HISTORY OF A PROCESS
If jazz is more easily explained as a process to make music as opposed to a defined style of music, then we have to understand how the process differed through history. Then we can justify the Glen Miller and Miles Davis albums being filed under the same category.

Early jazz, prior to 1928, was a spin off of the New Orleans style brass bands, now known as Dixieland. These bands played tunes from ragtime, the blues, military and religious music, and the popular tunes of the day. In the 1920s trumpeter Louis Armstrong emerged as the first great soloist and entertainer in jazz. He was the first to play with a modern swing feel.

During the Swing Era (1935-1945) big band jazz and popular music were one and the same. From big bands, smaller groups formed consisting of one or two horn players and a rhythm section (piano, bass, and drums). With a smaller band more emphasis was put on the soloist and musicians could improvise longer. Charlie Parker and Dizzy Gillespie’s small group began playing bebop in the 1940s and removed jazz from the mainstream. Bebop musicians considered their music to be art, not entertainment. The music was still based on popular tunes, but the melodies were rewritten and played at faster tempos.
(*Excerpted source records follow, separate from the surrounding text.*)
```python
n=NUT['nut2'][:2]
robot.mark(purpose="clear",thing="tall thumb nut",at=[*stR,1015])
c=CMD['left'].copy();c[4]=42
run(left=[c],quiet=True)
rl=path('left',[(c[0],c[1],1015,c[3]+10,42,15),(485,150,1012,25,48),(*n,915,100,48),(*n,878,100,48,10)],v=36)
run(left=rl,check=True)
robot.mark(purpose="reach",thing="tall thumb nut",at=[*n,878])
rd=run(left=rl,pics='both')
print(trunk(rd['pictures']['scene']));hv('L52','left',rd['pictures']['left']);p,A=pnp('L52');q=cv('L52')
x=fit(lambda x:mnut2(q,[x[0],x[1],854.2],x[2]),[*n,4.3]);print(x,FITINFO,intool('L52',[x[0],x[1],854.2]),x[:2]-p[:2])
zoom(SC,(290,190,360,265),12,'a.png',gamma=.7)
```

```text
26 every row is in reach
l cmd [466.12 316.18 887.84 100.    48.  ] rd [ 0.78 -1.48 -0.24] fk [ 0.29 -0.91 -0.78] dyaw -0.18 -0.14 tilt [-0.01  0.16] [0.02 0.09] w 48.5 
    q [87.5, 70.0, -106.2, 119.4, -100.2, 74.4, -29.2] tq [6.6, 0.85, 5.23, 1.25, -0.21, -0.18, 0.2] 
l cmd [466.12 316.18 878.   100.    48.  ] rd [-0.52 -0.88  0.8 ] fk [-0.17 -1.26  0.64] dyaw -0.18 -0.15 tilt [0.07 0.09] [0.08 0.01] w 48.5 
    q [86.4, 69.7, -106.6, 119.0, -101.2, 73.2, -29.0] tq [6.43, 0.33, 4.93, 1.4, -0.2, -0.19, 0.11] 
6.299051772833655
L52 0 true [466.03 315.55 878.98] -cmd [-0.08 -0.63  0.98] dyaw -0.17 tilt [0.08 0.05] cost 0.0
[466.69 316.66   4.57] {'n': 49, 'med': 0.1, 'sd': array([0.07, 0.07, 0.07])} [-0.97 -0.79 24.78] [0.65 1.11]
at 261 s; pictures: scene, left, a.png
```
The 1950s saw the beginning of cool jazz, modal jazz and hard-bop. One style of jazz did not stop when a newer one began, they all existed together. The 1960s saw free jazz, post bop, latin jazz and the bossa nova craze, plus the beginnings of jazz-rock fusion that persisted through the 1970s. Also during this time, contemporary or smooth jazz gained popularity, mixing easy listening and R&B with jazz improvisation. Many artists played many different styles as they developed. Miles Davis, for example, began playing at a young age in big bands around St. Louis, then played bebop with Charlie Parker in New York, created the cool school, pioneered modal jazz, led some of the greatest post bop groups, recorded the first major fusion album (Bitches Brew in 1969), and played pop jazz in the 1980s. His last album, released after his death in 1991, was a collaboration with rapper Easy Mo Dee. In many ways, Miles Davis’ career outlines the history and process of jazz from the 40s to the 90s.

SOMETHING FOR EVERYONE
Jazz intimidates a lot of people because it appears so complex. Yet it is not an exclusive club reserved for intellectuals and beatniks. Jazz is a language, an unspoken line of communication between the musicians and the audience. It is an active process that requires the listener’s participation. If you avoid listening to jazz because you think it is all the same, I beg you to reconsider. There are many styles of music called jazz, and there is at least one everybody likes. Once you stop trying to define it and really listen, you will realize that nothing I have written in this essay is required to enjoy jazz; the music will speak for itself.

2 comments:

Rob Mizell said...

That picture of Miles is by Anton Corbijn. Awesome picture...

Theron said...

Great article. Yes, jazz used to be dance music. That changed when Bird and Dizz got ahold of it.